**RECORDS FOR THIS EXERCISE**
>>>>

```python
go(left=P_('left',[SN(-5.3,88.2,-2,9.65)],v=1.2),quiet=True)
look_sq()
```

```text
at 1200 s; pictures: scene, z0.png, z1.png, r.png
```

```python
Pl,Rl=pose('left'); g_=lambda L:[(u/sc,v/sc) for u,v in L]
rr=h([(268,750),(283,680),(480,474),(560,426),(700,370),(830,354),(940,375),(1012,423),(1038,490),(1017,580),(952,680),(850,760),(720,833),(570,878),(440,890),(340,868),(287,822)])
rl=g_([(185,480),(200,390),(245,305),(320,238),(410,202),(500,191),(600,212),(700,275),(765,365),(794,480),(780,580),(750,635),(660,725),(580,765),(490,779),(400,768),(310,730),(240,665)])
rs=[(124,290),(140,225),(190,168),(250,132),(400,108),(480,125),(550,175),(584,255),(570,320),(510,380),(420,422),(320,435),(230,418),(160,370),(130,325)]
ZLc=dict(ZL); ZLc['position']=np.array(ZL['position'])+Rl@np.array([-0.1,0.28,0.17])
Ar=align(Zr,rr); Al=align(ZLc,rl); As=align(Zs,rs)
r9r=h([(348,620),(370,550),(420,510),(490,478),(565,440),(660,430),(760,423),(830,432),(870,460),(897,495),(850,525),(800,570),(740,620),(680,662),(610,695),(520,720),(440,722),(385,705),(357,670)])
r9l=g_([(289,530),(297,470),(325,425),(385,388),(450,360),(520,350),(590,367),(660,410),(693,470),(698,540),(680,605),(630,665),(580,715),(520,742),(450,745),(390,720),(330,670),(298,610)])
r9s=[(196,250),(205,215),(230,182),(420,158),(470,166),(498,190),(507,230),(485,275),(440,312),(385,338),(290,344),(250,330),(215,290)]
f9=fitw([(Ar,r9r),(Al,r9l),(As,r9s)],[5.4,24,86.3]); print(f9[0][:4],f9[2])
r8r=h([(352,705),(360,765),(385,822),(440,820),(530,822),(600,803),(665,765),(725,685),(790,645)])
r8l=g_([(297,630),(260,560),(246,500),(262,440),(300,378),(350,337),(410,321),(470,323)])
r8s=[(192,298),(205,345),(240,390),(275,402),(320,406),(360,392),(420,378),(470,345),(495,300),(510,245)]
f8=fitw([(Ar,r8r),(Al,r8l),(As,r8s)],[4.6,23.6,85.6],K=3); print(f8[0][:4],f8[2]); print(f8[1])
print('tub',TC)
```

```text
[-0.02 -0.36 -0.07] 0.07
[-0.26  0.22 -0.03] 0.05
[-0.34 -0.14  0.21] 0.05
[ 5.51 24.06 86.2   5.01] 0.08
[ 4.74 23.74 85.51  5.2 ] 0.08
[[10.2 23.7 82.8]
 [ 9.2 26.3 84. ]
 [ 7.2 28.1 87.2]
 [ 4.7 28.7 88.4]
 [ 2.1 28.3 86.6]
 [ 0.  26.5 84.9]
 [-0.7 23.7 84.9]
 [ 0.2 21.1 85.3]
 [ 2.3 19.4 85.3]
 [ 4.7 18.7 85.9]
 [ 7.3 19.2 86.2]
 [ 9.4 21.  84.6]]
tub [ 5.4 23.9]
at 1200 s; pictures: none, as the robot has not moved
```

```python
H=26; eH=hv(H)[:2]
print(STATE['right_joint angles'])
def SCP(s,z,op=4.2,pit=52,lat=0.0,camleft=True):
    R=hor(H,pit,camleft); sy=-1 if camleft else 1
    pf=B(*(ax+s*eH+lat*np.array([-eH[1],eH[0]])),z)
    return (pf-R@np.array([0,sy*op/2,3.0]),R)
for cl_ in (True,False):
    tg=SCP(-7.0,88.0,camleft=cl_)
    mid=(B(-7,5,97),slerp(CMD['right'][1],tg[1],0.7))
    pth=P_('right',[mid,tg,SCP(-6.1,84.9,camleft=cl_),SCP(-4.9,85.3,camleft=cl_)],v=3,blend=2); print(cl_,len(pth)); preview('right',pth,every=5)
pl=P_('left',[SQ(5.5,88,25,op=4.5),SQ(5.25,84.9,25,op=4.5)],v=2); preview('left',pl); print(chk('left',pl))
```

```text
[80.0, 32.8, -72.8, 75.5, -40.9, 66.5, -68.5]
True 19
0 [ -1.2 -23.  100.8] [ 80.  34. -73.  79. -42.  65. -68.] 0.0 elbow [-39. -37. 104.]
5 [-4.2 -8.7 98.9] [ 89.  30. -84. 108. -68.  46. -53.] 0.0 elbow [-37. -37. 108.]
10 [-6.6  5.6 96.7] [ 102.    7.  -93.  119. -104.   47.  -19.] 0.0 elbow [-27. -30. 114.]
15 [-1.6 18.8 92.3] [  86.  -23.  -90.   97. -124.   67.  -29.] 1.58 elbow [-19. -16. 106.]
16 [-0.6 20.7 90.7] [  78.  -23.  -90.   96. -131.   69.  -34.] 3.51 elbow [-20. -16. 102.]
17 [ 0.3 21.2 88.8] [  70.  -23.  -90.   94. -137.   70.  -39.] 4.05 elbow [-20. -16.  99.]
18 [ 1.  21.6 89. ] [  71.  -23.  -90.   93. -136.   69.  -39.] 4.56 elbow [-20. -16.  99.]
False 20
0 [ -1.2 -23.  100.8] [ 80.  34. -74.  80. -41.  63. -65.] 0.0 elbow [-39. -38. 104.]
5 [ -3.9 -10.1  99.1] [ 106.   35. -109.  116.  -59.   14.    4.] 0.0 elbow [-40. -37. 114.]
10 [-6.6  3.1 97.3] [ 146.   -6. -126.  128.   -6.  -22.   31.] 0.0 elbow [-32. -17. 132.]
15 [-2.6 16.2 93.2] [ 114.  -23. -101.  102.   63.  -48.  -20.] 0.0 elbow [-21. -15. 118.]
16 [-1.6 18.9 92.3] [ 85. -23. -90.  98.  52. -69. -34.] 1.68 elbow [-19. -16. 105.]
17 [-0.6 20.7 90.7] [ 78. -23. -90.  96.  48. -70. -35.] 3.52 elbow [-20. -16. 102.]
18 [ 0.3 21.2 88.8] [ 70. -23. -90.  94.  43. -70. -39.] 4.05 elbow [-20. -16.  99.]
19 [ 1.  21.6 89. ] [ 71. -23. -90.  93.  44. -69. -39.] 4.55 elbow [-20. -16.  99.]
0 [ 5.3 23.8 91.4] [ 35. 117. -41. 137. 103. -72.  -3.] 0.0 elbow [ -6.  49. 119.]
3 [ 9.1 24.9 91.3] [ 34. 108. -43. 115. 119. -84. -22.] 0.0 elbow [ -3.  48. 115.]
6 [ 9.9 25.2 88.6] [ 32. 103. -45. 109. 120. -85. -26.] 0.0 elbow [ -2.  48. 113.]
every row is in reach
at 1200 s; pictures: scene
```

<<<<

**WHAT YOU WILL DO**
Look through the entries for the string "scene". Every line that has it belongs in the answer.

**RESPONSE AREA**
at 1200 s; pictures: scene, z0.png, z1.png, r.png
at 1200 s; pictures: scene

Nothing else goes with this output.